Sebástian Ureta: Lab personnel taking baseline soil samples

Lab personnel taking baseline soil samples near a mining waste depository in northern Chile.

Project (2018)

Baselining Pollution: Producing “Natural Soil” for Environmental Regulation in Chile

Note

The project "Baselining Pollution: Producing 'Natural Soil' for Environmental Regulation in Chile" examines the practical construction and usage of baselines for environmental regulation regarding polluted soils in Chile in the last two decades. Since the return of democracy in 1990, and taking as an example USEPA’s “environmental risk assessment” (ERA) model, Chilean environmental authorities have been trying to set up a new regulatory scheme to deal with soils polluted by industrial activity, especially the country’s prominent mining industry. At the center of such project has been the establishment of several new techniques to establish baselines for soil quality, usually serving as a proxy of a certain “natural” environment upon which the potential toxicity of a certain substance would be assessed.

Lab personnel taking baseline soils samples near a mining waste depository in northern Chile

Lab personnel taking baseline soils samples near a mining waste depository in northern Chile.

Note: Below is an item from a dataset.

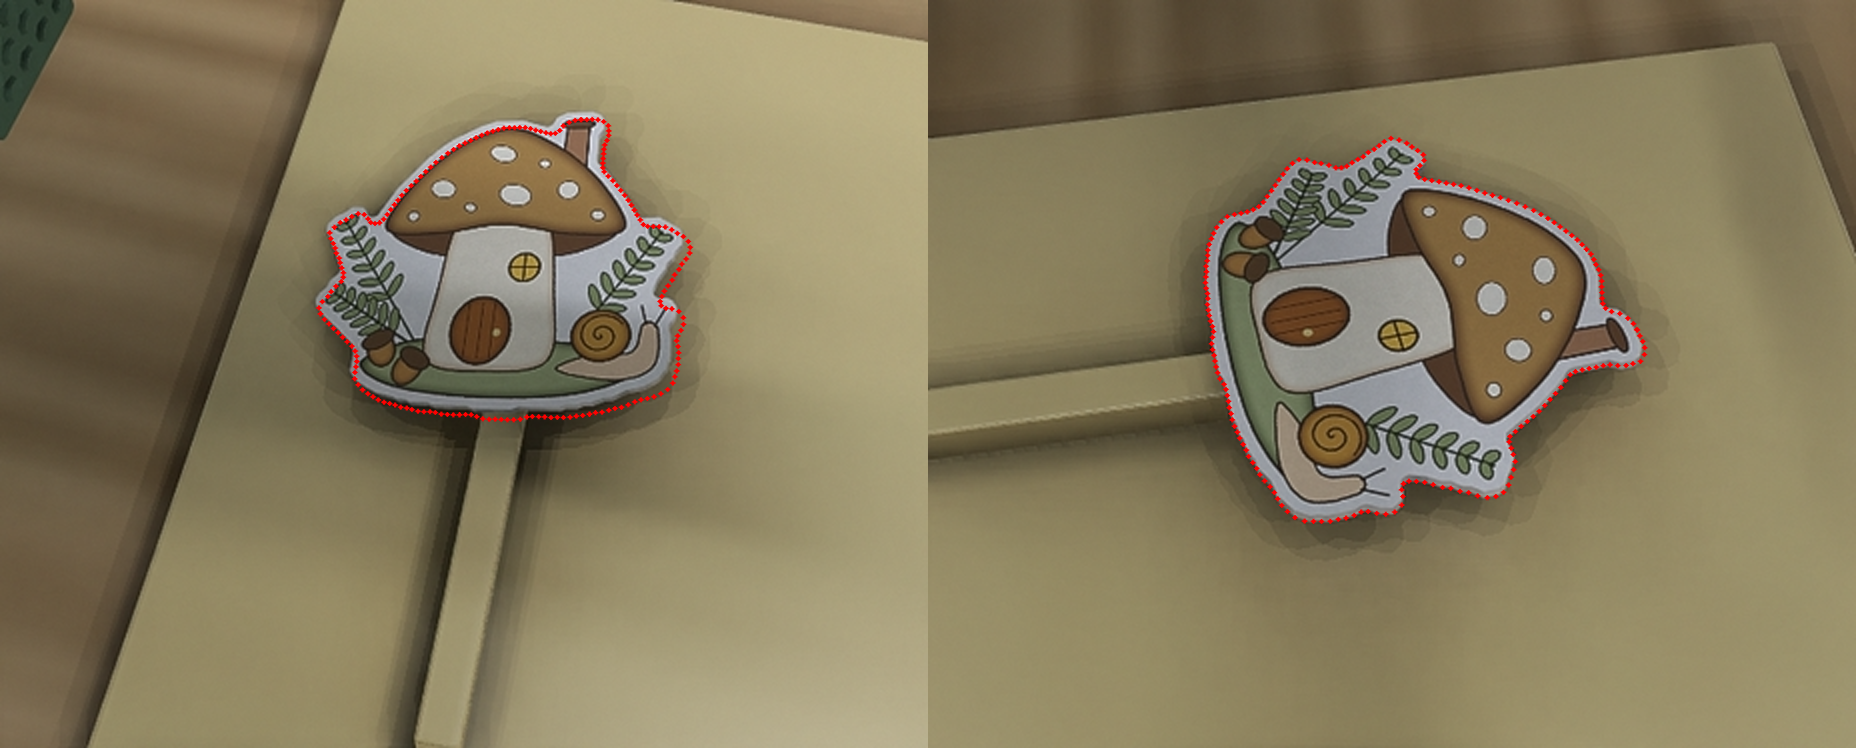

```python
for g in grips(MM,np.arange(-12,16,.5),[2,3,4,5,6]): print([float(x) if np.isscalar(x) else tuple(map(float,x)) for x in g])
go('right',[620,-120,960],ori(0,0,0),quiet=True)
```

Source: taken by Sebastián Ureta.

Mixing historiographical and ethnographic approaches, and taking inspiration from science and technology studies, this project explores how there is nothing natural or automatic about the process via which such baselines are created. Most of the time they are produced through a series of baselining practices in which heterogeneous entities are assembled in highly idiosyncratic ways, a process always crisscrossed by technical, political, and ethical issues. Two particular sets of practices are especially salient. On the one hand, there is the recognition of a certain “naturalness” of a particular piece of soil, a process in which visual valuation processes play a central role. On the other hand, there is the creation of “traceability,” through which particular samples are linked to a series of entities, gaining in the process validity as representatives of the “natural soil” existing on a particular patch.